“I am sure, Lady Pomeroy,” said the man with grey hair in a most silken manner, “in your misfortune you are entitled to every sympathy from this court. May it trust that there was nothing of great value in your purse.”

“Oh dear, dear no!” said the woman emotionally, “there was nothing whatever in my purse, but I can’t live without it.”

“Quite so, just so,” said the man with grey hair. “The court appreciates that perfectly. It feels you are entitled to every sympathy.”

“Pray what is the use of sympathy, my dear good man,” said the woman petulantly, “if it doesn’t restore my purse?”

“Precisely, dear Lady Pomeroy,” said the man with grey hair, “your concern for your purse is most natural.”

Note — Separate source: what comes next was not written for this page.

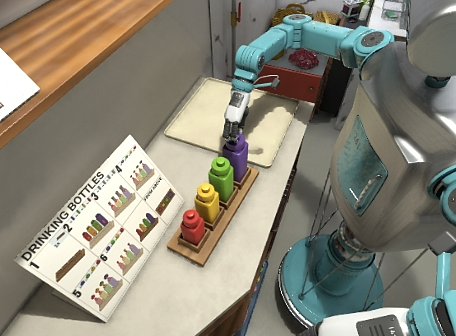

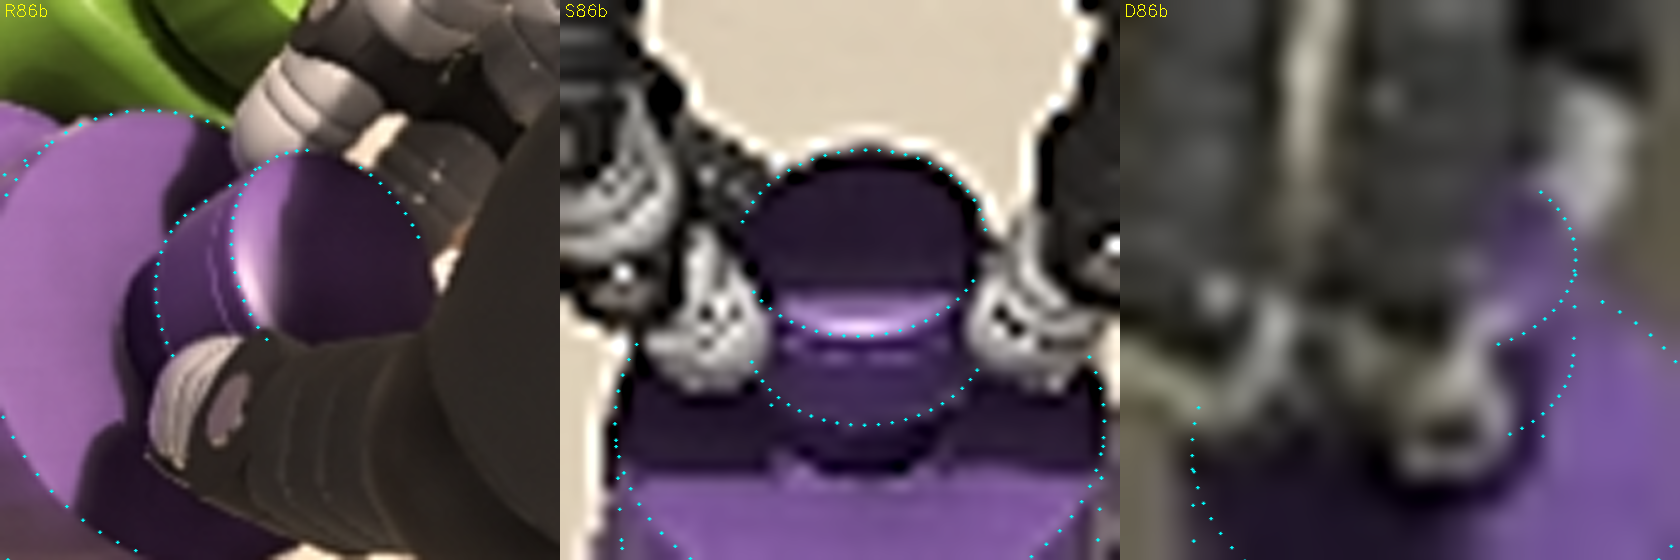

At this stage in the proceedings the man with grey hair gave a kind of benevolent signal to a sedulous-looking man, whose hair was very glossy, who sat immediately opposite to him, and who at this moment was engaged in sharpening a lead pencil.

“But, dear Lady Pomeroy,” said the man with grey hair, speaking very slowly and with his eye fixed on the man opposite, “sympathy is not necessarily barren, even if it is not fertile of visible result.”

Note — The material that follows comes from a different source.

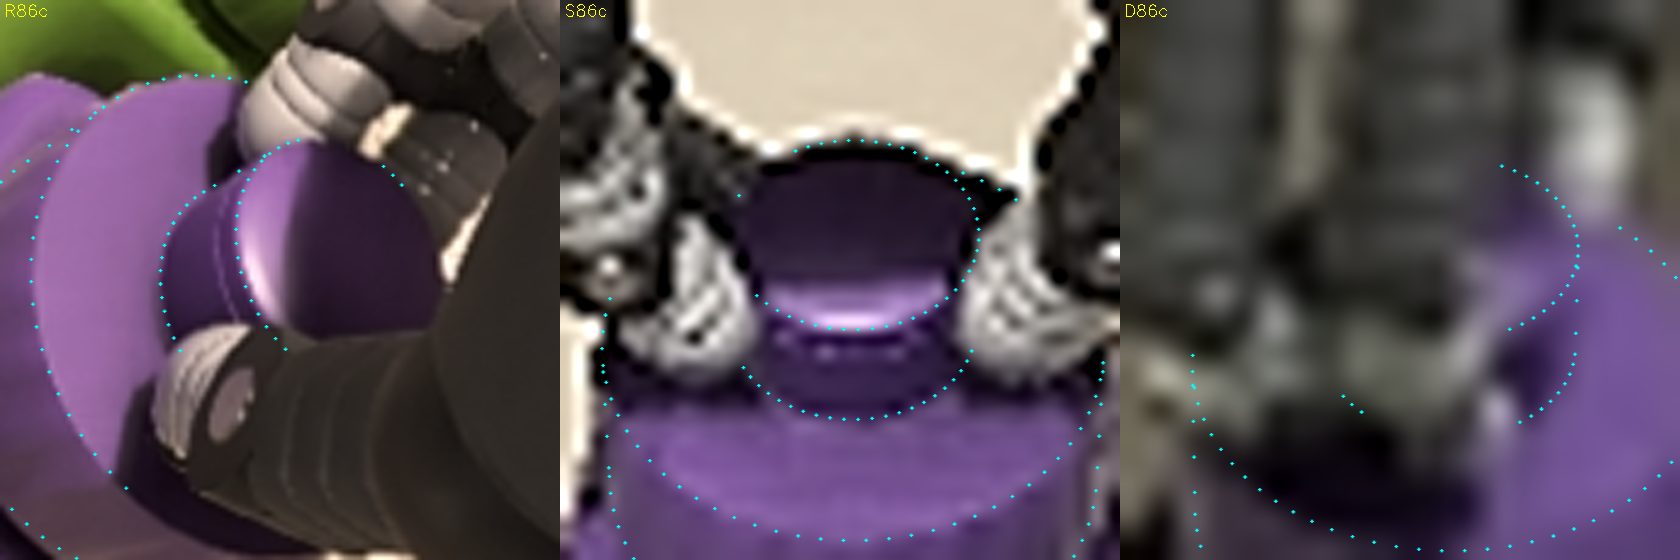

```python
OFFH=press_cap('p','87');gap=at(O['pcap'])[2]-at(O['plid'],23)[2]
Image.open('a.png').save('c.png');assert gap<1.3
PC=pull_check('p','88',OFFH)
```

Upon the utterance of these words, an extremely intellectual looking police constable, who was stationed in the centre of the crowded room, broke into a sudden and totally unexpected guffaw of laughter, which he turned into a cough with equal suddenness and great dexterity. His action incited the row of gaily dressed females to give vent to a little melodious cackle. These in turn seemed to incite the man who had been sharpening the lead pencil to write furiously. And all these portents having assured the man with grey hair that his memorable utterance had passed into history, he composed his features into a form of polite expostulation that words so trivial should have achieved that destiny.

Much passed between the woman with the loud voice and the man with the grey hair and the impressive manners. All, however, went unheeded by the boy; for during the whole of the time he stood clutching at the wooden rail by which he was surrounded, in order to save himself from measuring his length on the floor. To every other person in the court, however, the intercourse of the woman with the loud voice and the man with grey hair seemed to be fraught with a high significance.

Presently the constable who stood beside the boy gave him a sharp nudge.